Healing was an emergent property that resulted from each individuals’ complex healing journey, a result of bridged connections between resources and relationships. “…they gradually found relief from suffering and began to exhibit emergent characteristics: a sense of hope, self-acceptance, and a desire to help others—the immediate precursors to healing.”

 In varying degrees, “they were able to transcend their suffering and in some sense to flourish.” 

  • Helping Others: We find meaning in helping others. “Understanding that suffering gives the strength and experience to help others in similar situations.”
  • Hope: We begin to have hope that we will not always feel this bad. A Crohn’s patient said, “I think gradually I realized that I was going to feel better. I did have days when I actually didn’t vomit, when I did feel better. And I think gradually I came to believe that maybe I could have a normal life again.”
  • Self-Acceptance: We see our inherent value and understand that we are not to blame for our suffering. A participant living with HIV said, “I’m really proud of myself. I think that now I still want to live. I don’t want to die, and I really love myself a lot. I have a lot of comfort in myself.”
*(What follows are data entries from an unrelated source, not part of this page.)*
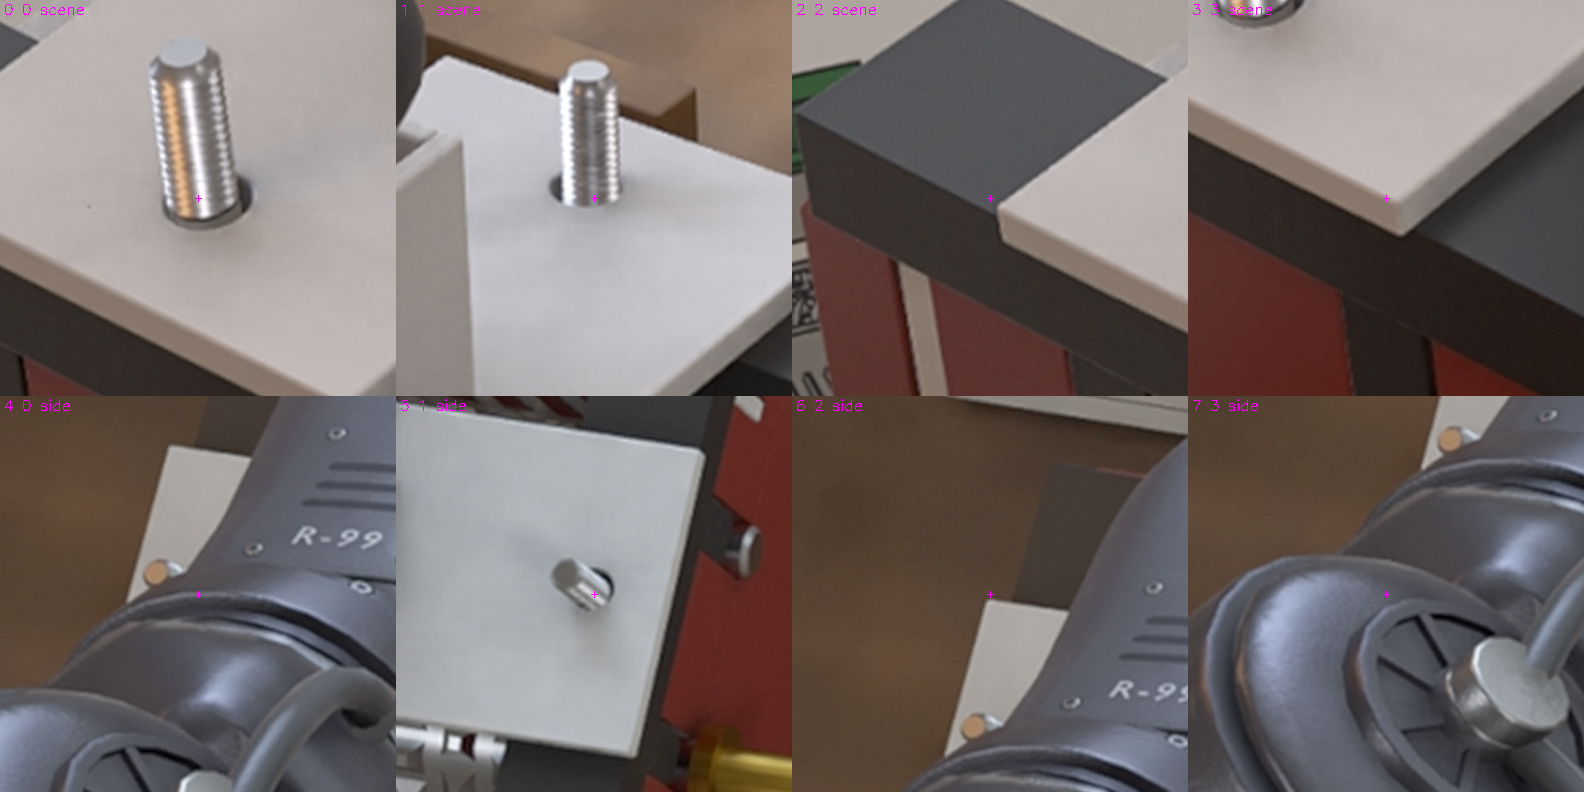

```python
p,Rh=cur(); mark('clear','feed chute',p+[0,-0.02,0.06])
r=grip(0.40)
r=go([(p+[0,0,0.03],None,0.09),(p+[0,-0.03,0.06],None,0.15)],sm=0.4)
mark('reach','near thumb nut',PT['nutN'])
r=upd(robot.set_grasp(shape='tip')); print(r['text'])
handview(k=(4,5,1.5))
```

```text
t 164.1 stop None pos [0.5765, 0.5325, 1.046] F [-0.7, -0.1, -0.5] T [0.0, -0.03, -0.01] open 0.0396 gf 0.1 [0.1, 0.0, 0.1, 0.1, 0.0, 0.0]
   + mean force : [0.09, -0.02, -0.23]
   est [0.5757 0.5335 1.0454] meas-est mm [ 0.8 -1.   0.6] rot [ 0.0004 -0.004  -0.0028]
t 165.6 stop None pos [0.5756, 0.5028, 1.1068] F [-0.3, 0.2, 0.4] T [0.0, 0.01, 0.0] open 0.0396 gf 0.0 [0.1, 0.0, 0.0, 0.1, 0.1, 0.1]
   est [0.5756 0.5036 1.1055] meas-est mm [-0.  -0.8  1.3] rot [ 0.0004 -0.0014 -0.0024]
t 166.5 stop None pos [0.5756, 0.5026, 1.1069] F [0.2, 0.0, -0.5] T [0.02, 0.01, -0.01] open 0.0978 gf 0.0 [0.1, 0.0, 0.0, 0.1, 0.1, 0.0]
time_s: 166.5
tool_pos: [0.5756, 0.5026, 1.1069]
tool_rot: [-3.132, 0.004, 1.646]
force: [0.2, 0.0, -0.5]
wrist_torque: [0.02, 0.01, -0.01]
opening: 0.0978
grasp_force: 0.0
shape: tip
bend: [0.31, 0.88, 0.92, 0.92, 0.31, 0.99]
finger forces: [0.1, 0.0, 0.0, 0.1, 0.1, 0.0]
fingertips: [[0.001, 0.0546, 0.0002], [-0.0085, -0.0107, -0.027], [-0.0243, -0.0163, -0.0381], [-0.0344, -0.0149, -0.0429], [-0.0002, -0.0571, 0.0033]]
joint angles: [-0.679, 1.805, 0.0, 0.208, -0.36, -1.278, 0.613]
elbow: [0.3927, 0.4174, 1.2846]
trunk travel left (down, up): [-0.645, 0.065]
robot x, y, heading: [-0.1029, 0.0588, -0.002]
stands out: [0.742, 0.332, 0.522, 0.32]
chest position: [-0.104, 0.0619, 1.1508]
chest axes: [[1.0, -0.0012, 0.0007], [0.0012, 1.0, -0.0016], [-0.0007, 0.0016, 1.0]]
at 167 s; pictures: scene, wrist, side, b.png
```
Suffering is the ongoing pain from wounding. 

There is debate about whether or not one actually needs to experience suffering on the path to healing.

Wounding happens when we experience physical or emotional harm. It can stem from chronic illness or by physical or psychological trauma for which we do not have the tools to cope, or a combination of those factors. 

“The degree and quality of suffering experienced by each individual is framed by contextual factors that include personal characteristics, timing of their initial or ongoing wounding in the developmental life cycle and prior and current relationships.”

Characteristics: How predisposed someone may be to wounding/how many tools and resources someone may have to deal with trauma/illness.

Lifestages: Developmental timing plays an important role in the impact of trauma — young children often do not have the same resources as older adults.

Relationships: Relationships can provide solace and support for those suffering, while lack of healthy relationships can prolong suffering.